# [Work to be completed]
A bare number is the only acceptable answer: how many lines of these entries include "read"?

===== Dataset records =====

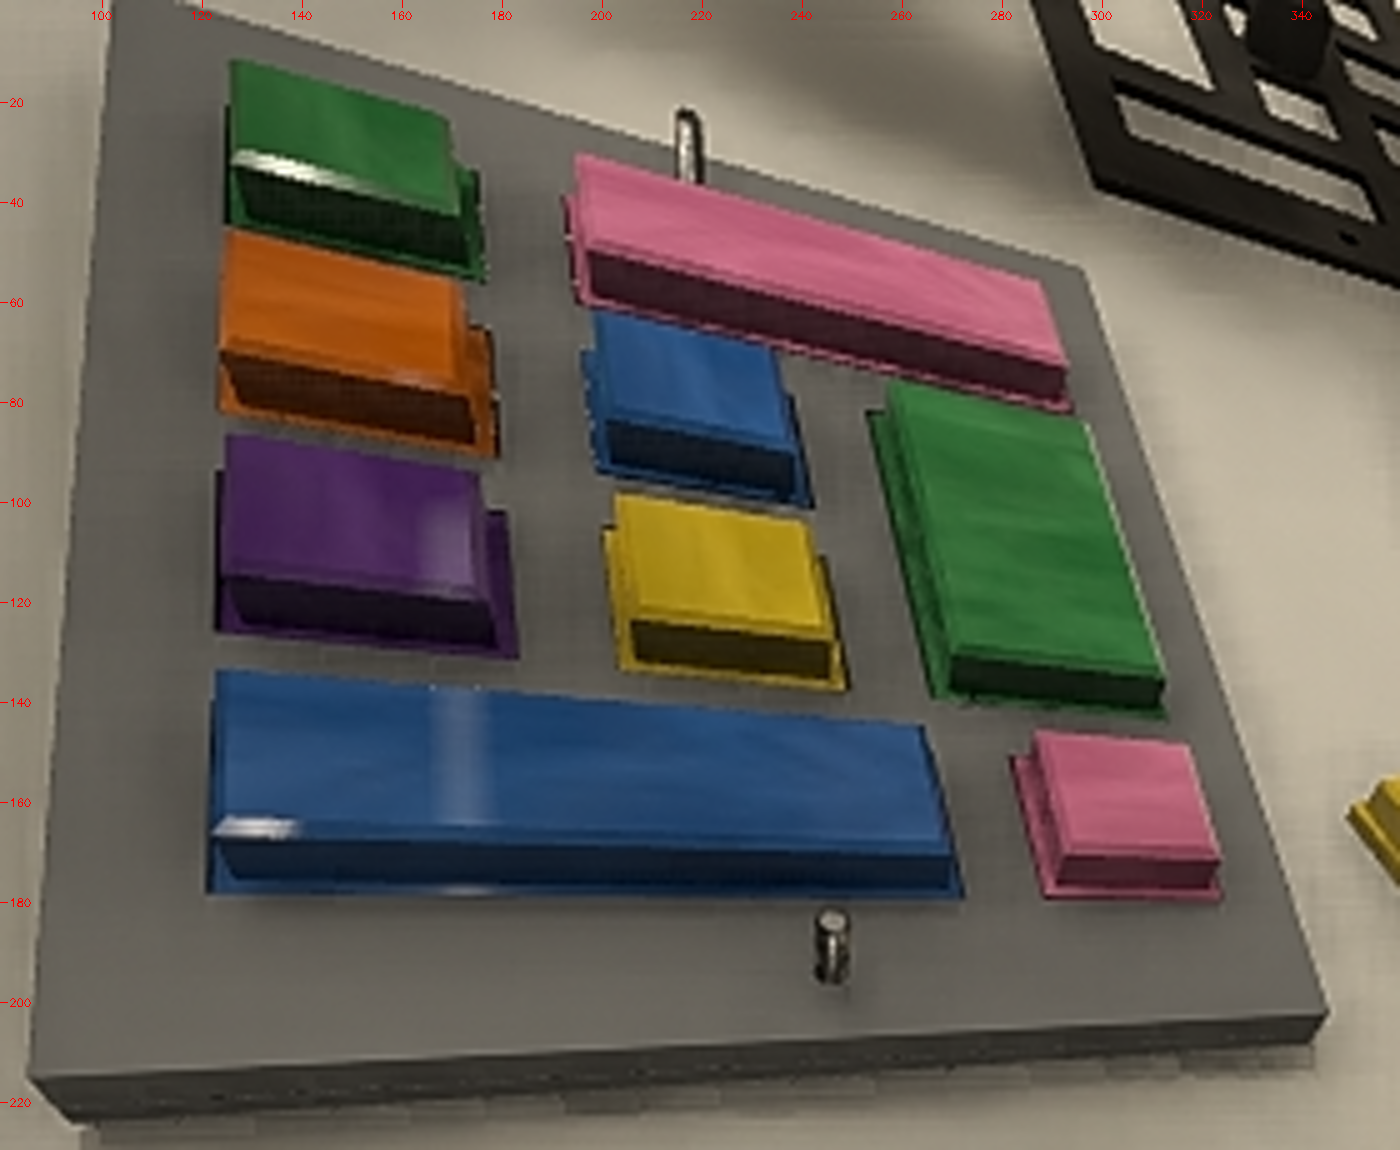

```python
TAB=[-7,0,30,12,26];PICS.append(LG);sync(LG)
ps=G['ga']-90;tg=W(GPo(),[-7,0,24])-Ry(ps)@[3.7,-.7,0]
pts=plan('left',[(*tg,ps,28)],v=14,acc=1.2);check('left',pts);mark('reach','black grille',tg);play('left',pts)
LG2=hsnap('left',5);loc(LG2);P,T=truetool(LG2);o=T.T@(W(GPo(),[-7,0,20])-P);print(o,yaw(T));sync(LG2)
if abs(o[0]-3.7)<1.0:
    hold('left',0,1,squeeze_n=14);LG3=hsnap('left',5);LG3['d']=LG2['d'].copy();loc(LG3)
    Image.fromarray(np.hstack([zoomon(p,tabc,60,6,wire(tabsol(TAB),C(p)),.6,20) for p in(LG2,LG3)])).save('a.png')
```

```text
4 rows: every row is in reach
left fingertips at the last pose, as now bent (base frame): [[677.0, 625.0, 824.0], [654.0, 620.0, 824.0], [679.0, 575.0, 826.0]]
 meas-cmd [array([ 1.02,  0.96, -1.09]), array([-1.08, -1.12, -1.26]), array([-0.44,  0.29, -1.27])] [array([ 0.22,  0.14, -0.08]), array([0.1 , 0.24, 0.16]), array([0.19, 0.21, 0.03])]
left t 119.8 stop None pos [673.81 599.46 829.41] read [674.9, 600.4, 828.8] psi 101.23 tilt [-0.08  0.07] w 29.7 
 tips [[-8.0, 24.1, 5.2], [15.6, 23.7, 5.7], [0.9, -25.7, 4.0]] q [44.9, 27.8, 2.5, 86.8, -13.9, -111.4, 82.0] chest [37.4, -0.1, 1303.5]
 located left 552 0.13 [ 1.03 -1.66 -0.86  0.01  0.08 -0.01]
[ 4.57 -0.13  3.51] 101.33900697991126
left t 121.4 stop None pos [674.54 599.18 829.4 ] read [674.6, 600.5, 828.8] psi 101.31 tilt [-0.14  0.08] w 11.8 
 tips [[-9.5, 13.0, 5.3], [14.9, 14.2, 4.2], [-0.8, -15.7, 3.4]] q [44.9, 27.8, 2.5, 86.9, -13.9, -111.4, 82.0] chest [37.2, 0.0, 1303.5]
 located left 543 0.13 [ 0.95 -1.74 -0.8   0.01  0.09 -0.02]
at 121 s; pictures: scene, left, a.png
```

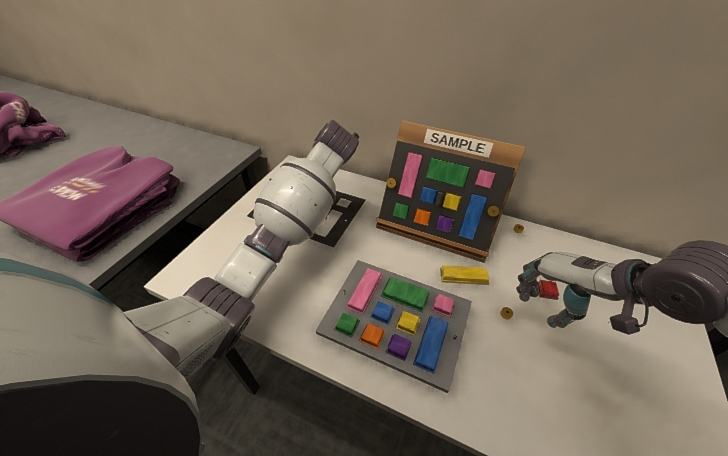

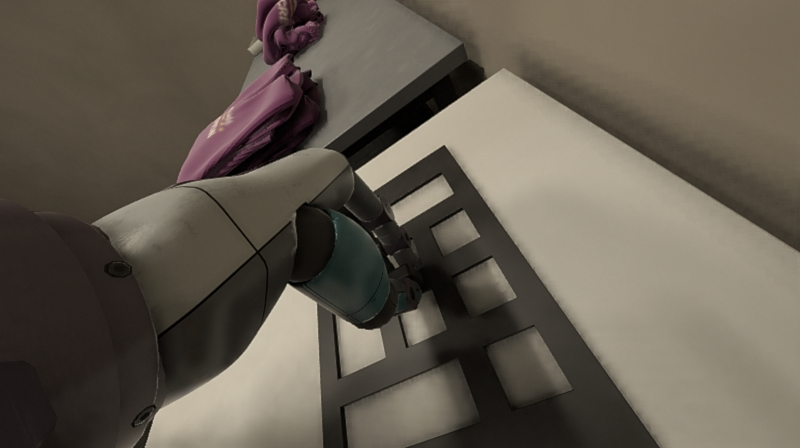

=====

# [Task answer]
2